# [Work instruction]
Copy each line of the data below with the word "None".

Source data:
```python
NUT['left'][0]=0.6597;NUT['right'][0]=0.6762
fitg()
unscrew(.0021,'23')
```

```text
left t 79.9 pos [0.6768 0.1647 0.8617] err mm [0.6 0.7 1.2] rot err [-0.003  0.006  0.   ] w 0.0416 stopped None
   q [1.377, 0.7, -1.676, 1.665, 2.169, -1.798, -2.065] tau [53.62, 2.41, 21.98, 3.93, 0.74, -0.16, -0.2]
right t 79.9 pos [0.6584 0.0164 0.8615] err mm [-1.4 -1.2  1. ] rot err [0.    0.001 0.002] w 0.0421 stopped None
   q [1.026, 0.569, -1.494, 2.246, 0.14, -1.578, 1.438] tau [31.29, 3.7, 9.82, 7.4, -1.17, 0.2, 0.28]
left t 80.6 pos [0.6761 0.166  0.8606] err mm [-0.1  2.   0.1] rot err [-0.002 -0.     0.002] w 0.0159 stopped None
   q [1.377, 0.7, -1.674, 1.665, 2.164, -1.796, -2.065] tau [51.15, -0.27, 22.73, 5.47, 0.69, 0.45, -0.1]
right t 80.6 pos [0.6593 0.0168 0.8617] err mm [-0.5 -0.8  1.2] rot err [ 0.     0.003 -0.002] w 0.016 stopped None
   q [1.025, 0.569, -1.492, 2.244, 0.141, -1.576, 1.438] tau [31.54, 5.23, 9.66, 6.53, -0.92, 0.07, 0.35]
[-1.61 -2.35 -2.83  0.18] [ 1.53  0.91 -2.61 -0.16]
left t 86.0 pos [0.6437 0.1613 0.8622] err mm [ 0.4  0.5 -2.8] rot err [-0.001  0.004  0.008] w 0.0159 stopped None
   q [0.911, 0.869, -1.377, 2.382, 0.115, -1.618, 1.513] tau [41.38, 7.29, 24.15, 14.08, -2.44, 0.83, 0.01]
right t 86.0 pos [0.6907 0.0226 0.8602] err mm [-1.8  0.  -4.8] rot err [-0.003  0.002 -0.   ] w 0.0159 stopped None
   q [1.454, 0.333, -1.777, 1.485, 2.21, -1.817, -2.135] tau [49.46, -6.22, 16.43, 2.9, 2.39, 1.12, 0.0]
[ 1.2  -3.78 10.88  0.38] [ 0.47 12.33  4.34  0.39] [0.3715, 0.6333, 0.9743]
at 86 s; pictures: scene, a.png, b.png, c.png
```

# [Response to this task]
left t 79.9 pos [0.6768 0.1647 0.8617] err mm [0.6 0.7 1.2] rot err [-0.003  0.006  0.   ] w 0.0416 stopped None
right t 79.9 pos [0.6584 0.0164 0.8615] err mm [-1.4 -1.2  1. ] rot err [0.    0.001 0.002] w 0.0421 stopped None
left t 80.6 pos [0.6761 0.166  0.8606] err mm [-0.1  2.   0.1] rot err [-0.002 -0.     0.002] w 0.0159 stopped None
right t 80.6 pos [0.6593 0.0168 0.8617] err mm [-0.5 -0.8  1.2] rot err [ 0.     0.003 -0.002] w 0.016 stopped None
left t 86.0 pos [0.6437 0.1613 0.8622] err mm [ 0.4  0.5 -2.8] rot err [-0.001  0.004  0.008] w 0.0159 stopped None
right t 86.0 pos [0.6907 0.0226 0.8602] err mm [-1.8  0.  -4.8] rot err [-0.003  0.002 -0.   ] w 0.0159 stopped None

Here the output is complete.